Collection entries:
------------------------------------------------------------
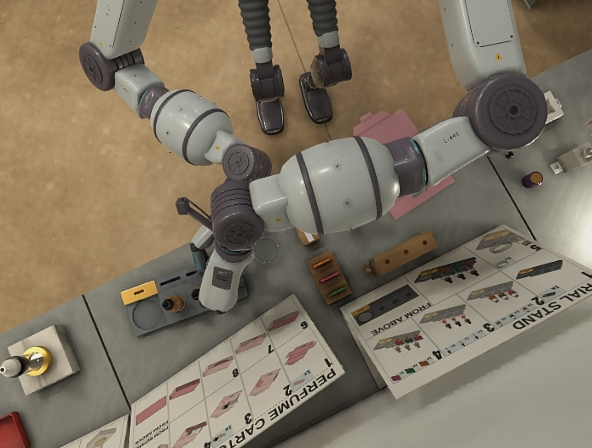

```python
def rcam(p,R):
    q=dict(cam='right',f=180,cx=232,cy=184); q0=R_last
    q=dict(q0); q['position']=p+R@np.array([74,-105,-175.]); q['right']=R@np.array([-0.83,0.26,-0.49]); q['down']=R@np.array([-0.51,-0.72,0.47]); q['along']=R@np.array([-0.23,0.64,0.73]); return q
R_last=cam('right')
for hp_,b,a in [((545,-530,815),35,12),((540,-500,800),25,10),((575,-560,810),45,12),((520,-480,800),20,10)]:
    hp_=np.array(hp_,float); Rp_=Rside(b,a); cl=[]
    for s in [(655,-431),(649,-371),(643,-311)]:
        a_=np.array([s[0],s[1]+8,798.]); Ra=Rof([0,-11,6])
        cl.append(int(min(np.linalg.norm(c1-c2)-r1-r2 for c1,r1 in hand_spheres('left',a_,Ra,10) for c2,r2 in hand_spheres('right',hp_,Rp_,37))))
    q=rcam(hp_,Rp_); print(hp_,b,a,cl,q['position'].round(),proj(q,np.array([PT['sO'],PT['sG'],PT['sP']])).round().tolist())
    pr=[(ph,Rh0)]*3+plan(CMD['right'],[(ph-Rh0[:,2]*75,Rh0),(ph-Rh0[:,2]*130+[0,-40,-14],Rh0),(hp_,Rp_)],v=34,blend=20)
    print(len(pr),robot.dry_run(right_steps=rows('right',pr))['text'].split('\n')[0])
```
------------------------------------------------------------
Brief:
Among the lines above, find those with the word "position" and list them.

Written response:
    q=dict(q0); q['position']=p+R@np.array([74,-105,-175.]); q['right']=R@np.array([-0.83,0.26,-0.49]); q['down']=R@np.array([-0.51,-0.72,0.47]); q['along']=R@np.array([-0.23,0.64,0.73]); return q
    q=rcam(hp_,Rp_); print(hp_,b,a,cl,q['position'].round(),proj(q,np.array([PT['sO'],PT['sG'],PT['sP']])).round().tolist())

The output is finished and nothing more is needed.